Стихотворение в прозе

Маленький Сережа подбежал к отцу и проговорил задыхаясь:
— Папа-папа!.. Там, на дорожке… лягушка!.. Папа-папа!.. Там, на дорожке лягушка… раздаву-утая!.. Суха-ая!
— Ага… ну хорошо, — сказал папа, не посмотрел на него — читал газету.
— Папа-папа! — Сережа потянул его за рукав. — Там, на дорожке… ну, смотри!.. Папа же!.. Там, на дорожке… раздави-итая, сухая!.. Папа…
— Ну хорошо. Поди побегай! Поди к маме, — сказал папа, ощупью нашел его стриженую головку, добавил: — Вот напек головку на солнце!.. Поди в холодок к маме… Поди.
Растопырив голые ручонки, как крылья, побежал Сережа к маме, стиравшей тут же в саду его белье.
— Мама-мама, — ухватил он ее за фартук, — мама же, ну, смотри!.. Мама, там, на дорожке… раздавитая лягушка… так! — он запрокинул голову и раскорячил ноги. — Су-ха-ая!
— Не мешай, уходи! — сказала мама.
— Ну, смотри, — захныкал Сережа. — Раздавутая лягушка… там…
— Я тебе сказала: уходи!
— Ну, смотри! Ну, смотри!.. — несколько раз топает на месте ногами оскорбленный Сережа, уже собирается заплакать во весь голос, но замечает Прокофия-плотника, который чинил ворота.

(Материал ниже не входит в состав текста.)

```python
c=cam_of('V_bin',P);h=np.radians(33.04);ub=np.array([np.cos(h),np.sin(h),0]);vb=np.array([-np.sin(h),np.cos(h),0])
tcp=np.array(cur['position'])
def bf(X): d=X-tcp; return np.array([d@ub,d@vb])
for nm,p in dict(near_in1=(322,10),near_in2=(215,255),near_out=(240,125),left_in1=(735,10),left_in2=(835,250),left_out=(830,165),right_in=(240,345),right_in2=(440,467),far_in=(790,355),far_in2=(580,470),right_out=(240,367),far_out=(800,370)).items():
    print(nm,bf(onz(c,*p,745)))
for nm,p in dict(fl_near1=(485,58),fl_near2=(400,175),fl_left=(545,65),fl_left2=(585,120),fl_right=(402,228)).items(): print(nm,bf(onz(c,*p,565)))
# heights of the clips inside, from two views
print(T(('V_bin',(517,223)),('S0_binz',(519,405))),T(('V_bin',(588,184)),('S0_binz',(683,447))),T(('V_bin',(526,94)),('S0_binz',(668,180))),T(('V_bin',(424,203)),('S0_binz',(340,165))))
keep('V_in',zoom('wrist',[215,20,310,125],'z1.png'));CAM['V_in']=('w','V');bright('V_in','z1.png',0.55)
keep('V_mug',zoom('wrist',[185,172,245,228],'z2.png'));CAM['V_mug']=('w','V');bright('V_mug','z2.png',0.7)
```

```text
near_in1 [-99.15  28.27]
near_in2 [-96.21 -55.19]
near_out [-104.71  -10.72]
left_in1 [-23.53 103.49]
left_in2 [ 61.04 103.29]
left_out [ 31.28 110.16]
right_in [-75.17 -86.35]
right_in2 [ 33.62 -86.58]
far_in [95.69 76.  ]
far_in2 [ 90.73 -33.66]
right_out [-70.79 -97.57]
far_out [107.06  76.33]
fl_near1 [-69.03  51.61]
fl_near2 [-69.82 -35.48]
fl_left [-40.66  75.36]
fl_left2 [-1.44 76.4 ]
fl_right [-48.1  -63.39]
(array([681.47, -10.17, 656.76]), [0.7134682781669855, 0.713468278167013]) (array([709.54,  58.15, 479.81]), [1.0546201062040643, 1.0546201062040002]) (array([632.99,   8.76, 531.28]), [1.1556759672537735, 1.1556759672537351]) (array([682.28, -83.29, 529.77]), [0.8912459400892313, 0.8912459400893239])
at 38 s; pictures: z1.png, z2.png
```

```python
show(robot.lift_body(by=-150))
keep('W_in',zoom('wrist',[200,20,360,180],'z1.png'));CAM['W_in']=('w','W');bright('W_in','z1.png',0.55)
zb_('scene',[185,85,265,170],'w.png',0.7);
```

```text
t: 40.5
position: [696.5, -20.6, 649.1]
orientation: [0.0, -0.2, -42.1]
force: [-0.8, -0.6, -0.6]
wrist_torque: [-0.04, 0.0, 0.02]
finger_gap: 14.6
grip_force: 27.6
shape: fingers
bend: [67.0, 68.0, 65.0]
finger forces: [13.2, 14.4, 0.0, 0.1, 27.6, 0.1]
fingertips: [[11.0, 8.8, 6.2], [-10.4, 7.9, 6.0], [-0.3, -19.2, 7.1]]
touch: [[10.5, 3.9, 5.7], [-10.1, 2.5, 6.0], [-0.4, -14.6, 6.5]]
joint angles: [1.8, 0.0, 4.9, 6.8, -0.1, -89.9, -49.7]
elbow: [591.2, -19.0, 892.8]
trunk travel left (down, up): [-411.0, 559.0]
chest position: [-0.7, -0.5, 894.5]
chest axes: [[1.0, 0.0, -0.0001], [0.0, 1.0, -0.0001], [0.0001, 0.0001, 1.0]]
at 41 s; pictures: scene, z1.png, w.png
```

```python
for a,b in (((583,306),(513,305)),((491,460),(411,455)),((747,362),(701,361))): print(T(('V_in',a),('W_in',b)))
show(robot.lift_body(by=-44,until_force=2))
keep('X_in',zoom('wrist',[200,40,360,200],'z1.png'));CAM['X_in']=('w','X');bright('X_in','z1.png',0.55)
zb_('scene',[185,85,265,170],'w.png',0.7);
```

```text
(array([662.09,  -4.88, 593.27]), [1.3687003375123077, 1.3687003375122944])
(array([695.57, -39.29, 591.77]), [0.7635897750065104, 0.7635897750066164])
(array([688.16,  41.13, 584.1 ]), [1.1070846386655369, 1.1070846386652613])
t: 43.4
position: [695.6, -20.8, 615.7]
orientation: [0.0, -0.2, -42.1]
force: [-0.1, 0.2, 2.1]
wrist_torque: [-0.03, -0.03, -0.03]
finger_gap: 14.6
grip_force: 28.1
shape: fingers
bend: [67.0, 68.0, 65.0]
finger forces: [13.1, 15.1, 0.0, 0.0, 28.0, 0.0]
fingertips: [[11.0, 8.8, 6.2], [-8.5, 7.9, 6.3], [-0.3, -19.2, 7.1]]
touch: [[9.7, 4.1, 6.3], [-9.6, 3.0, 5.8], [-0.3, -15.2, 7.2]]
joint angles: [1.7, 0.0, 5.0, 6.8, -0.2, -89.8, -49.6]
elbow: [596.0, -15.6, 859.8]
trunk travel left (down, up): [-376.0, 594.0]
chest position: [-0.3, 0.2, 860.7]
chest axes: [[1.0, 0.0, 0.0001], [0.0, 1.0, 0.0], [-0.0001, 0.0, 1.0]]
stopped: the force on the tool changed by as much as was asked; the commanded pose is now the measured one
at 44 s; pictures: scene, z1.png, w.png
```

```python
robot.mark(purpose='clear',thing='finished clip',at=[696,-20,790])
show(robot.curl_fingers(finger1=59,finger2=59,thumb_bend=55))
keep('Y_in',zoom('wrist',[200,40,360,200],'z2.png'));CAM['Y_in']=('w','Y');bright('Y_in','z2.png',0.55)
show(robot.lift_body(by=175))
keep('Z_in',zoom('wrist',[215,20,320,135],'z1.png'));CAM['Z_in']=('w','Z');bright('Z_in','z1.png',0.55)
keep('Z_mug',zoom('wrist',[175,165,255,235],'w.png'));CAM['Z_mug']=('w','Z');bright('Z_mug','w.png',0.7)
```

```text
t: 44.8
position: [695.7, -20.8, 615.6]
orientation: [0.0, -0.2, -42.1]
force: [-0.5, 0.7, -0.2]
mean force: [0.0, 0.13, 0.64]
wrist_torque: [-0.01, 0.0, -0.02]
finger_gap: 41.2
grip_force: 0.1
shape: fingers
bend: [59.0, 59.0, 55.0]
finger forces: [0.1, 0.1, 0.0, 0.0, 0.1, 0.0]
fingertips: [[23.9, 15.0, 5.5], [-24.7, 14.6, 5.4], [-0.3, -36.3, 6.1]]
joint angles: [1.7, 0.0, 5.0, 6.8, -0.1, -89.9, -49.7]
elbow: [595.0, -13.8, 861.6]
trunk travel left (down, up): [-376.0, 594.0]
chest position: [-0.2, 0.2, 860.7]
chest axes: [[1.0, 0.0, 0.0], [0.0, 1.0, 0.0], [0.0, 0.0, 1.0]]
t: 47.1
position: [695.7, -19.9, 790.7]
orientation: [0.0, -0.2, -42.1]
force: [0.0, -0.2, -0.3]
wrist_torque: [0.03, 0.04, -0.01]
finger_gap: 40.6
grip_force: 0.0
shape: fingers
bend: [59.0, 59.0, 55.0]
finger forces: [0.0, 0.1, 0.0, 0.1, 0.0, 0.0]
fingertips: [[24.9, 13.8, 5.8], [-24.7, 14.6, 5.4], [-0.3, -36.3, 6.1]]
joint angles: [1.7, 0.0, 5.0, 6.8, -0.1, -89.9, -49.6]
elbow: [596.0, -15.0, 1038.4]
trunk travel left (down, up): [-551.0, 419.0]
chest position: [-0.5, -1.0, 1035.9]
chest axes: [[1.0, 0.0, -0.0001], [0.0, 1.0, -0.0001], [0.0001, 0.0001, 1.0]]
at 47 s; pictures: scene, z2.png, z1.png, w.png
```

— Пор-кофий, Пор-кофий, — добежал до него Сережа, — там, на дорожке лягушка… раздаву-утая…
— Ишь ты… лягушка! — удивляется Прокофий. — Какая лягушка-то?
— Раздави-итая… Сухая!..
— Вот еще какая, — ах ты, господи! — Прокофий улыбается заросшим отовсюду ртом, откладывает в сторону шершебок и покрывает ласково Сережину спину широкой ладонью.
— Лягушка? — говорит он.
— Суха-ая! — добавляет Сережа.
— Ишь ты, — удивляется Прокофий, — дела чудные!.. А много ль тебе годов, Сережа?
— Три, — говорит Сережа и тут же добавляет поспешно: — И восемь.
— Та-ак… три да восемь… это, стало быть, тебе много годов… Оказался ты у нас старичок: три да восемь… Постой-ка, цанзюбель возьму…
Он отстраняет легонько Сережу и вынимает из мешка длинный желтый ящик.
— Цан-буль-буль, — пробует про себя повторить Сережа, задумчиво засунувши палец в рот.
— Цанзюбель называется… А вот это — это струг двухручный, понял?
От усилий запомнить ‘цанзюбель’ и ‘струг’ Сережа шевелит губами и жмурит брови, а Прокофий уже орудует цензюбелем, и из-под мудреного визгливого инструмента ползут-ползут длинные, желтые, как макароны, стружки, от которых пахнет скипидаром.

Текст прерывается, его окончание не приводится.